Friday, March 05, 2010

Insanity Reigns

Sometimes things in the world get so bad that even the most sheltered of us are forced into a head-on collision with reality. One would think my steadfast refusal to watch the news or read the paper would protect me from the evil, polluting, influence of the outside world; but it doesn’t.

You can’t even get through the Bible without crossing paths with some pretty heady stuff. I flipped through Romans the other day, minding my own business and thinking nothing but good thoughts; and what did I see? “Orgies.”

Seriously. I’ve never even been invited to one of those and here the Bible is bringing it up!

I guess there’s no escaping the realities of a fallen world.

Somehow, the insidious evils of this mortal coil continue to pursue even I – not even the protective wall of tackle boxes, soft plastic worms, crankbaits, and other bass lures I’ve carefully built up around my tv-room chair has been able to buffer me from the stream of bad news pouring out of our television.

This morning Chalrton M. Bouchemeyer, evildoer, sent me the following link - - and something pure inside me died.
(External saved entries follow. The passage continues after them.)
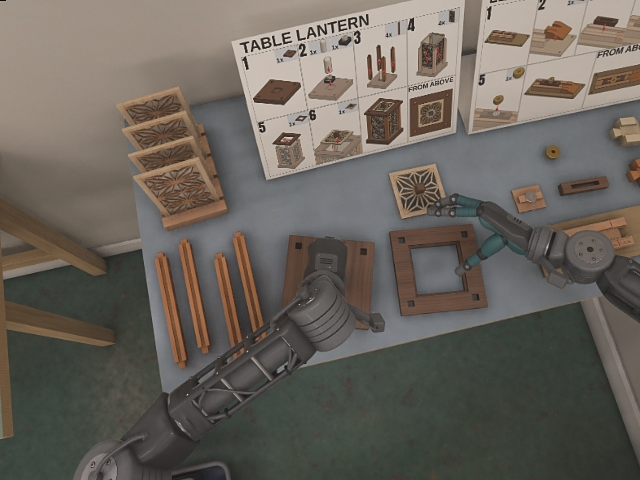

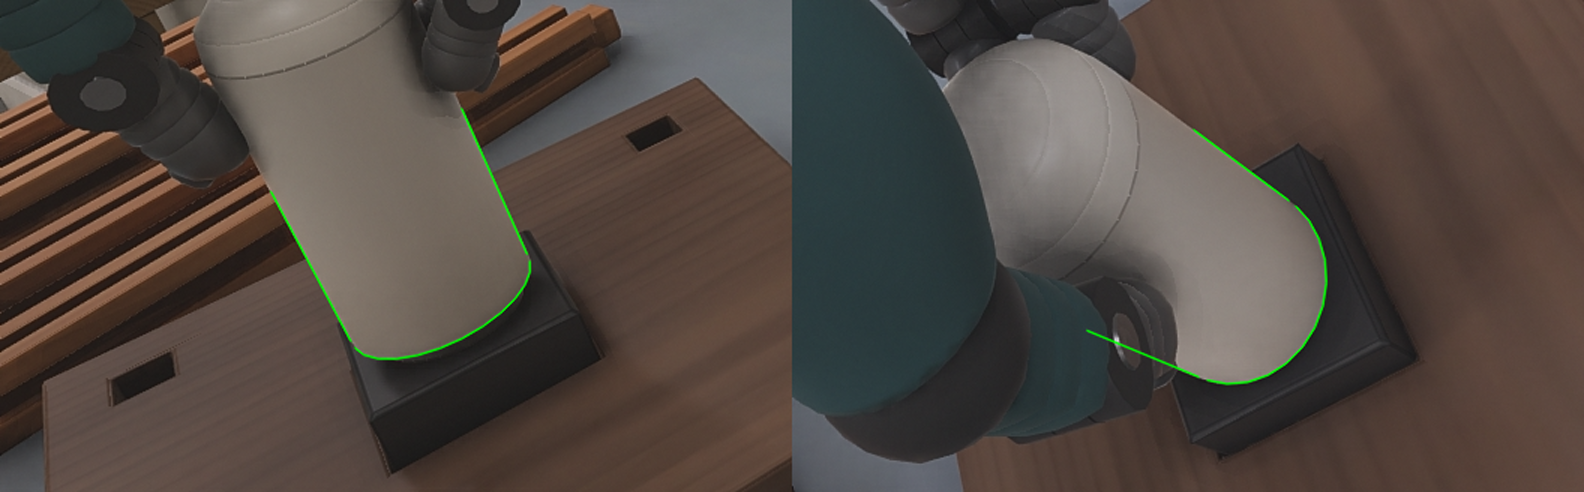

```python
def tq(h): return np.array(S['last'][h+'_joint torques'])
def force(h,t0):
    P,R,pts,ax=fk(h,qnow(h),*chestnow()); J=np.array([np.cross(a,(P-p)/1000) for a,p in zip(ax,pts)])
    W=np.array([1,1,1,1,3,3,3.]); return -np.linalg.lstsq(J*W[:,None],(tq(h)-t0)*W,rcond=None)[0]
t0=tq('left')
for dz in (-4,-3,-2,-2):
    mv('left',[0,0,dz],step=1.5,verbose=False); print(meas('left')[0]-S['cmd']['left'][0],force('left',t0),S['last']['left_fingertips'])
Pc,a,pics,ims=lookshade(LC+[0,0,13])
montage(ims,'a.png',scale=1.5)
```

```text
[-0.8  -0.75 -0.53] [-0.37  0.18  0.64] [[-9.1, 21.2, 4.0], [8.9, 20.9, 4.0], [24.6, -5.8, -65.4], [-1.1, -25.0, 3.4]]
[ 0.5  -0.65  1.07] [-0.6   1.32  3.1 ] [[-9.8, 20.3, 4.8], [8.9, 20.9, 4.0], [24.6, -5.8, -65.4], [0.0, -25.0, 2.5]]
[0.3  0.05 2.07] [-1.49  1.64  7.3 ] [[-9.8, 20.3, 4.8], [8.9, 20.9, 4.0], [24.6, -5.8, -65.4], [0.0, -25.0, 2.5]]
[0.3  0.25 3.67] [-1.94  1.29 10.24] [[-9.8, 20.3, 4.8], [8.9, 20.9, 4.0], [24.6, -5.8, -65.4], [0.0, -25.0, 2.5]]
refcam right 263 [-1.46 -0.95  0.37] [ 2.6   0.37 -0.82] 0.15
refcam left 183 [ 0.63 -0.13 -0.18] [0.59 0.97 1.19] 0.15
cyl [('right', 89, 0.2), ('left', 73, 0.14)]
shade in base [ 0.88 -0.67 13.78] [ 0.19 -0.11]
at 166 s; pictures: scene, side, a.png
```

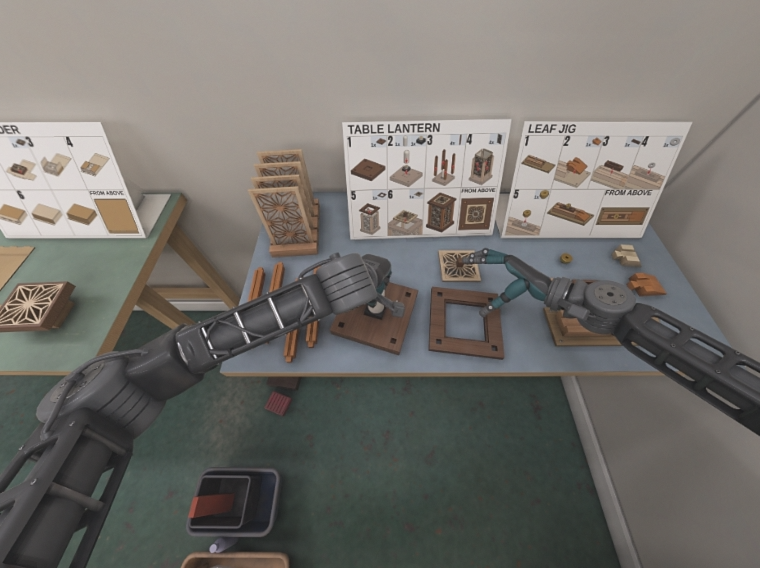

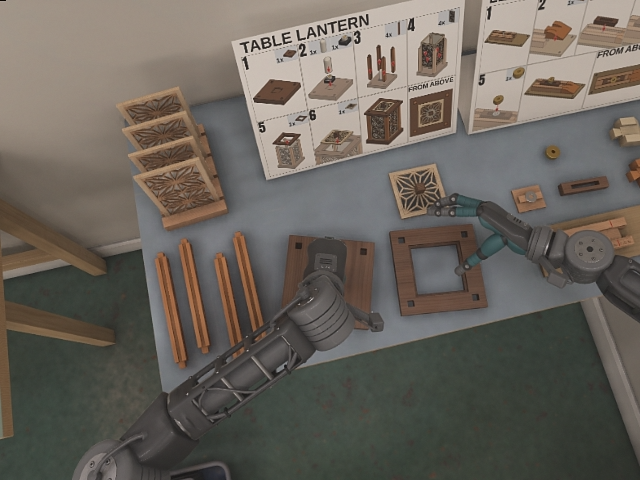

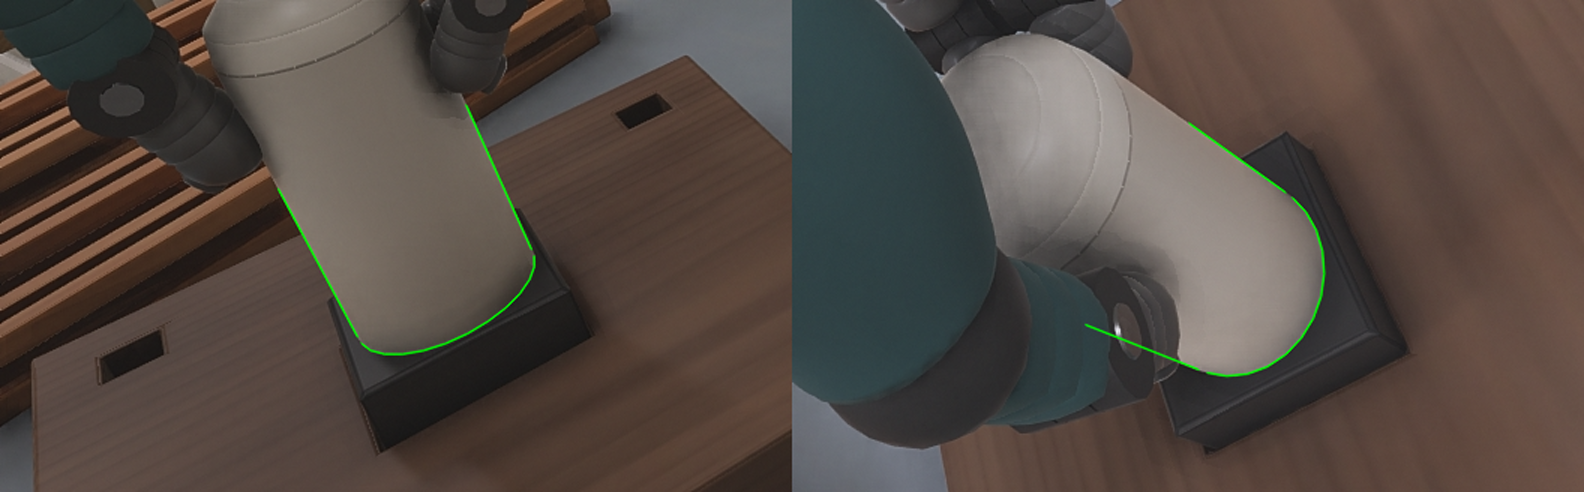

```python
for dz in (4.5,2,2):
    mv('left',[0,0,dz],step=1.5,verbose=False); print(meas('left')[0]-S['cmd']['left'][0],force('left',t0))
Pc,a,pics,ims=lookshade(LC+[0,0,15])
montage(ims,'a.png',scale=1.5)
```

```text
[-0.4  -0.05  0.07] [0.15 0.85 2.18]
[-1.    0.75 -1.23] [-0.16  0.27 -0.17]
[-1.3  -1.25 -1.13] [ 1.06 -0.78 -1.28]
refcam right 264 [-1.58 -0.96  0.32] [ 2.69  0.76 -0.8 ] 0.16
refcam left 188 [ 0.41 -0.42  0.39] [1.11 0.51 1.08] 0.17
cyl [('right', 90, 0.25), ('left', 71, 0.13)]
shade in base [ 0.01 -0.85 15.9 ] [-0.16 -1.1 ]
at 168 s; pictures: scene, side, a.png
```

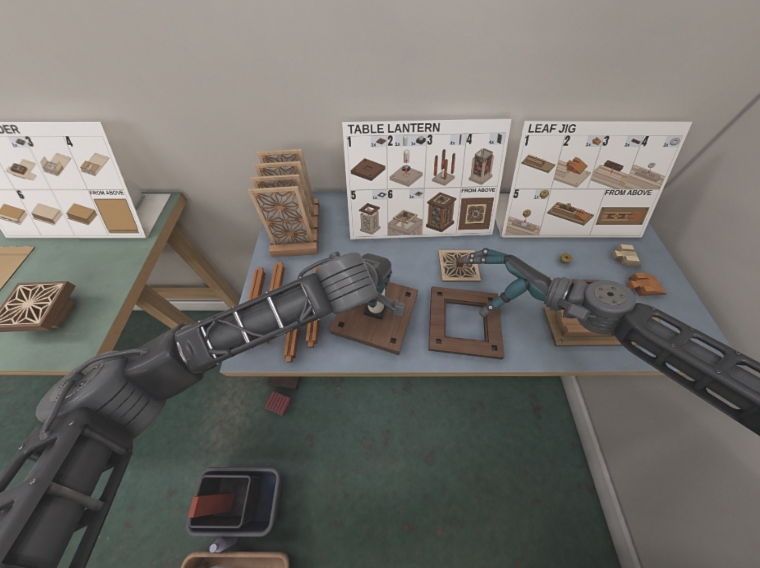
How long before the annual Squirrel Hunting Championship of the World Invitational Tournament becomes a gritty struggle for existence? What is next? “Dolphin Eats Fisherman?” “Flock of Bluebirds Carry off School Bus – Children Maimed?”

“Anderson Cooper Accused In Betty White Disappearance??!?!”
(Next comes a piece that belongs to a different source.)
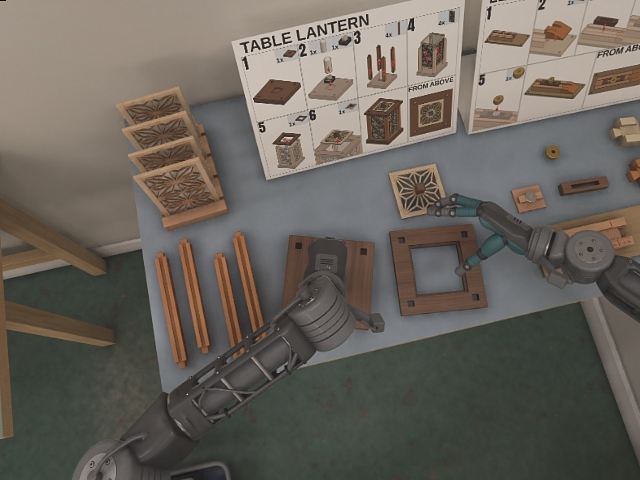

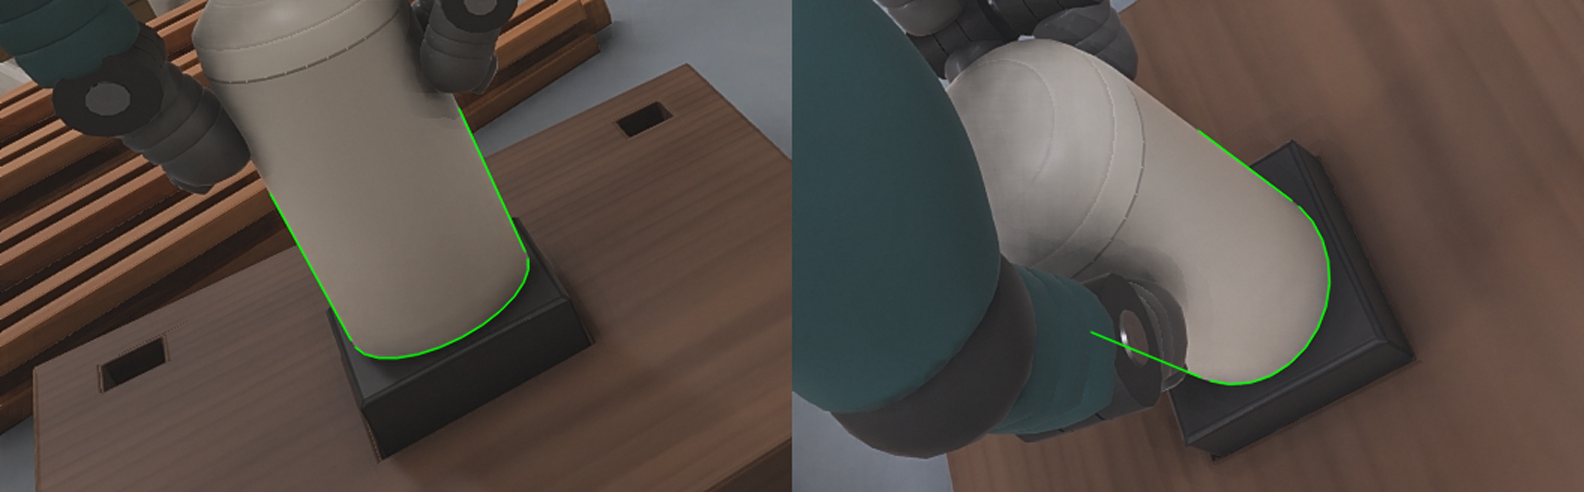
How many more indignities must we suffer before the rapture finally comes?

I’d like to direct your attention to a small, seemingly-innocuous sentence in the article - overshadowed somewhat by the headline, but chilling, nonetheless:

“Komosmolskaya Pravda notes that in a previous incident this autumn chipmunks terrorized cats in a part of the territory."


To me that means some number of chipmunks intentionally and prolongedly terrified and insulted a cat, or many cats; with no higher purpose than the sheer, liberating, freedom that must follow from a pack of chipmunks asserting themselves.

Somebody help me.

I can tell you 100% for sure that if I ever turn a corner and spy a pack of teenage chipmunks terrorizing anything; there’s going to be a me-shaped hole in anything solid between there and my Grandma’s house; because Grandma’s is the only safe place I know of when insanity reigns.